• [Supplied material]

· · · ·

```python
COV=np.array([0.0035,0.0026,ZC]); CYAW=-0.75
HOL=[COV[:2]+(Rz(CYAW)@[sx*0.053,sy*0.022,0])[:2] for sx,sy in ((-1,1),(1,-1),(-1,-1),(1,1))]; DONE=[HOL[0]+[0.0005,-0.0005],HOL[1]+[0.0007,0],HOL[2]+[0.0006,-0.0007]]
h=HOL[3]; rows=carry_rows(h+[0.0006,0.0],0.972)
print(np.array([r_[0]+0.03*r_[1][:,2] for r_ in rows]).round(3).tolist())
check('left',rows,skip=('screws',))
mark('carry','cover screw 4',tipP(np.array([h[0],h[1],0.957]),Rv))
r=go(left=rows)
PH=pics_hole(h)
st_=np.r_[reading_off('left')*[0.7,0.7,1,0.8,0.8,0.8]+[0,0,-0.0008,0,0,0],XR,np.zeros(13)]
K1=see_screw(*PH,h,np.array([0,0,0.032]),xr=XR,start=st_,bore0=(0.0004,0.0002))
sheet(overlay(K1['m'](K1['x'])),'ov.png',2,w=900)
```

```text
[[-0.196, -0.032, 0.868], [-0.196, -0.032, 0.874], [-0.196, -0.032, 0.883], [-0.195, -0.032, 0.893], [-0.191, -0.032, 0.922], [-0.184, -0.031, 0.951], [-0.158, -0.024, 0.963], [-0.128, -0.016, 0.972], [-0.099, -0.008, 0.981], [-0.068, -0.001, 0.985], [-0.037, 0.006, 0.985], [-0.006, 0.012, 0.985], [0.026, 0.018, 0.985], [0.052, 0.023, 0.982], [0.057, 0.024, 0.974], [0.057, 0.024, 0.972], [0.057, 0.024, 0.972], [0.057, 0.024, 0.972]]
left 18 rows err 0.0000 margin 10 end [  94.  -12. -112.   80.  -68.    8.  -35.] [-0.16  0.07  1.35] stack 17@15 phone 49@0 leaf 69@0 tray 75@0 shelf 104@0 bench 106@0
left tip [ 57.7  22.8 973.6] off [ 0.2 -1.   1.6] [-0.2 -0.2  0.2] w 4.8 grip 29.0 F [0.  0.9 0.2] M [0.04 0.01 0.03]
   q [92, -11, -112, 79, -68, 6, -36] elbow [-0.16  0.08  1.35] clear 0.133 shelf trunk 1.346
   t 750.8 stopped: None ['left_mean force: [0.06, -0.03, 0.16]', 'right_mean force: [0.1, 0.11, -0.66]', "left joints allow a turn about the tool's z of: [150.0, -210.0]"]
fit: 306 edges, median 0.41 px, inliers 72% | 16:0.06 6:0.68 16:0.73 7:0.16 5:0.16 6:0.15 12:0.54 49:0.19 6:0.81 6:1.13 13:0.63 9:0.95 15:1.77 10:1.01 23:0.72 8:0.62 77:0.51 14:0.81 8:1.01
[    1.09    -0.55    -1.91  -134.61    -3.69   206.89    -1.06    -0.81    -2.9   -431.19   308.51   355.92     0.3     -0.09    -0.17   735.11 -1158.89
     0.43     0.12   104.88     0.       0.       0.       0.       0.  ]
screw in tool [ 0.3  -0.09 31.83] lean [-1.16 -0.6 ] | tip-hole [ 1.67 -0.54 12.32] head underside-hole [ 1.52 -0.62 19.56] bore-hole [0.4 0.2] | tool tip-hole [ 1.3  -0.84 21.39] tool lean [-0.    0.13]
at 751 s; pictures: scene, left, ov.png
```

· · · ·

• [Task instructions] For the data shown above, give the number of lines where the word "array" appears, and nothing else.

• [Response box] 4